Durante 12 años, Pitágoras no se quedó voluntariamente en Babilonia. Apenas recibió el permiso para partir del rey persa, después de una ausencia de 34 años regresó a su Samos natal. En ese momento, todos, excepto la anciana madre, estaban seguros de su muerte. Pronto, junto con su madre, salió de Samos y llegó a la ciudad sagrada de Delfos. Las enseñanzas de los sacerdotes de Delfos, como en Egipto, se basaron en el arte y la ciencia.

El arte consistía en adentrarse en el pasado y el futuro distantes a través de la clarividencia o el éxtasis profético con la ayuda de los adivinos pitios; la ciencia era un método para calcular el futuro basado en las leyes de la evolución mundial. El arte y la ciencia se controlaban mutuamente. Pitágoras apareció en Delfos después de visitar todos los templos de Grecia. Visitó el santuario de Zeus, estuvo presente en los Juegos Olímpicos, estuvo a la cabeza de los misterios de Eleusis … En todas partes fue recibido como poseedor de algún tipo de poder secreto desconocido para los simples mortales.

Dirigió sus pies a Delfos no tanto para el culto de Apolo como para la iluminación de sus sacerdotes. Allí vio a la joven sacerdotisa Teoclia, quien inmediatamente sintió la presencia del Iniciado.
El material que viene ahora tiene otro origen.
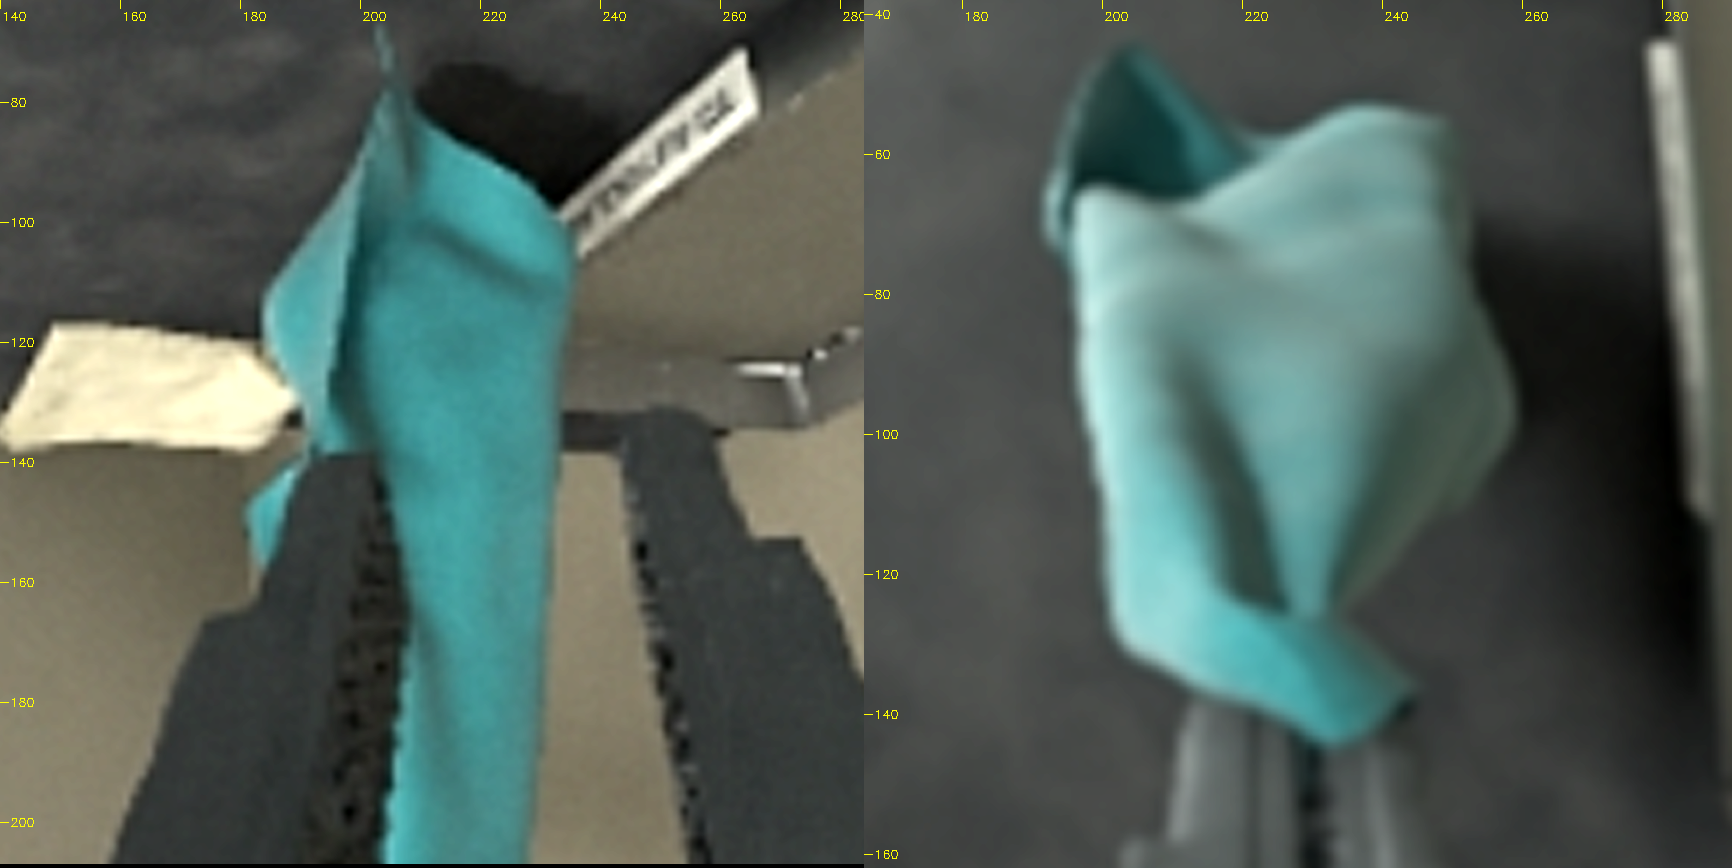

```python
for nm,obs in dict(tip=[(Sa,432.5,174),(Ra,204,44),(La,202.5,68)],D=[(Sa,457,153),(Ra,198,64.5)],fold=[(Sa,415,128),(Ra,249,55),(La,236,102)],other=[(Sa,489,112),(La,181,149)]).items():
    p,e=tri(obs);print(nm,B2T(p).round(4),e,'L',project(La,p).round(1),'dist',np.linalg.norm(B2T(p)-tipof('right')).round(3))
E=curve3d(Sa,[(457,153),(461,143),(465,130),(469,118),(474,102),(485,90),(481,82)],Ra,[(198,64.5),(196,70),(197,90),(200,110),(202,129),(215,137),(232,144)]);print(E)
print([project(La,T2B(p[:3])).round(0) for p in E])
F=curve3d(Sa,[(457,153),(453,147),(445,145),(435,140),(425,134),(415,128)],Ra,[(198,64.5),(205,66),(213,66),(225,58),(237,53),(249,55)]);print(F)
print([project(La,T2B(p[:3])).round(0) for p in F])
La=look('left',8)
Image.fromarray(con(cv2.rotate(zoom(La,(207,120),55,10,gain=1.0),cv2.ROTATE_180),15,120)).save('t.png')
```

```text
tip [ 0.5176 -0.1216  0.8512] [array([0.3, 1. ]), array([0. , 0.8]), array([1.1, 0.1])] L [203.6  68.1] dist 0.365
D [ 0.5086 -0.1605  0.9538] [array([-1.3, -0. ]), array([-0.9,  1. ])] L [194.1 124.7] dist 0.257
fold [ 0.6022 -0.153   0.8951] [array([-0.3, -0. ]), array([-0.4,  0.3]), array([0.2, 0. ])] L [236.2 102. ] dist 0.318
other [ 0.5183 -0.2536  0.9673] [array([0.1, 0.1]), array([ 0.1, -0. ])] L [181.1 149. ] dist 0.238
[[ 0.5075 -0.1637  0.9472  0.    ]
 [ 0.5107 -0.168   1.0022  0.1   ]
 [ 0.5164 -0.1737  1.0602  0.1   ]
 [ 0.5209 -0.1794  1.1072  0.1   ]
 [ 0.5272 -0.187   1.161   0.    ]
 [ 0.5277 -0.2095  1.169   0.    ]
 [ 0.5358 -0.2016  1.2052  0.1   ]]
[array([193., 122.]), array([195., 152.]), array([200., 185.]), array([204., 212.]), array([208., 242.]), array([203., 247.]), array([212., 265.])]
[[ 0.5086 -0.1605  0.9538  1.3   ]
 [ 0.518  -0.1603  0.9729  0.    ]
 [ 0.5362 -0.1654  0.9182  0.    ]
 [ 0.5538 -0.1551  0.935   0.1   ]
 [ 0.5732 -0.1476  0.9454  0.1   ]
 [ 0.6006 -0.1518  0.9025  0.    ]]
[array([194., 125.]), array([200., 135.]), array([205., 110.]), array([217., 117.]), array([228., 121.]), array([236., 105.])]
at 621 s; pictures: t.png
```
La científica permaneció en Delfos durante todo un año y solo después de que los sacerdotes fueron iniciados en todos los secretos de las enseñanzas ocultas, y Theoclia estaba lista para su misión, fue a Croton, una ciudad floreciente en el sur de Italia, la antigua colonia de Grecia.
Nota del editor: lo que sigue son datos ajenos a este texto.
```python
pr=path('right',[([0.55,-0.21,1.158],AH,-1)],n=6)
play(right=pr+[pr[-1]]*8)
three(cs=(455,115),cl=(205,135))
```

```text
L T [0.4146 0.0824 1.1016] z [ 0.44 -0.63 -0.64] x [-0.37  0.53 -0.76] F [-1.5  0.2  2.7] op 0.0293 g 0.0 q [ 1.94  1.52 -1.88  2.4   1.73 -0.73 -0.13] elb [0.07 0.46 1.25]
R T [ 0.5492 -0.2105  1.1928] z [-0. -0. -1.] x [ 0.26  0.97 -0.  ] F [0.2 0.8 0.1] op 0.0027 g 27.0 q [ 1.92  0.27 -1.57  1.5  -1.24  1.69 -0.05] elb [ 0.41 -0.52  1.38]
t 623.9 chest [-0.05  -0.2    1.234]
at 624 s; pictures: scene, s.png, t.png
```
Allí iba a aplicar las ciencias esotéricas en la educación de la juventud y la vida del estado. Llamó a los jóvenes al templo de Apolo y a las muchachas al templo de Juno. El Instituto de los Pitagóricos también se creó en Croton, que era a la vez una academia de ciencias y una facultad de educación ética, y una comunidad ejemplar. Bajo la guía del gran Iniciado, los estudiantes de esta institución lograron armonía de alma e intelecto con el Universo.
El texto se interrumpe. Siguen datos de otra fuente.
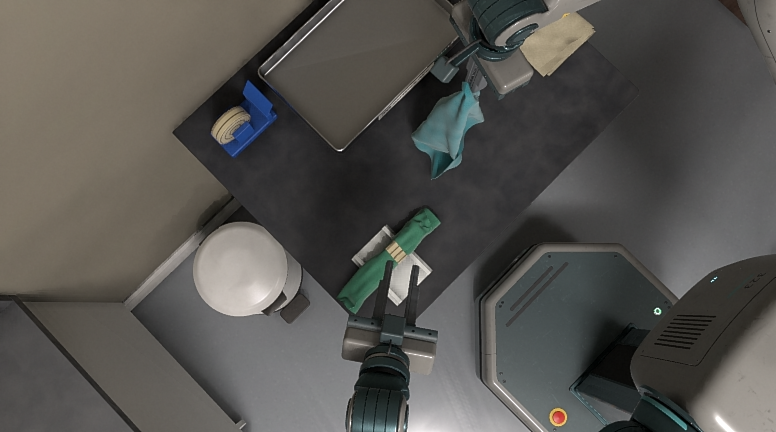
Una pequeña comunidad de unos pocos elegidos estaba alojada en un edificio blanco encaramado en una colina bajo la sombra de alcaparras y aceitunas. Los jóvenes que querían unirse a la comunidad tuvieron que pasar por una serie de pruebas. No todo el mundo podía soportar el ayuno, la soledad y el ridículo, por eso muchos, sin aprobar el examen de autocontrol, abandonaron la escuela de Pitágoras.

Pitágoras vivió en Croton durante 30 años. A los 60 años se casó con la joven belleza Feano. Sus hijos, dos hijos y una hija, siguieron los pasos de su padre. Pitágoras logró poner gobernantes basados ​​en conocimientos superiores a la cabeza del estado, formando el Consejo de los Trescientos (algo así como una Orden científica, política y religiosa, cuyo jefe era el propio Pitágoras). La Orden de Pitágoras existe desde hace 50 años.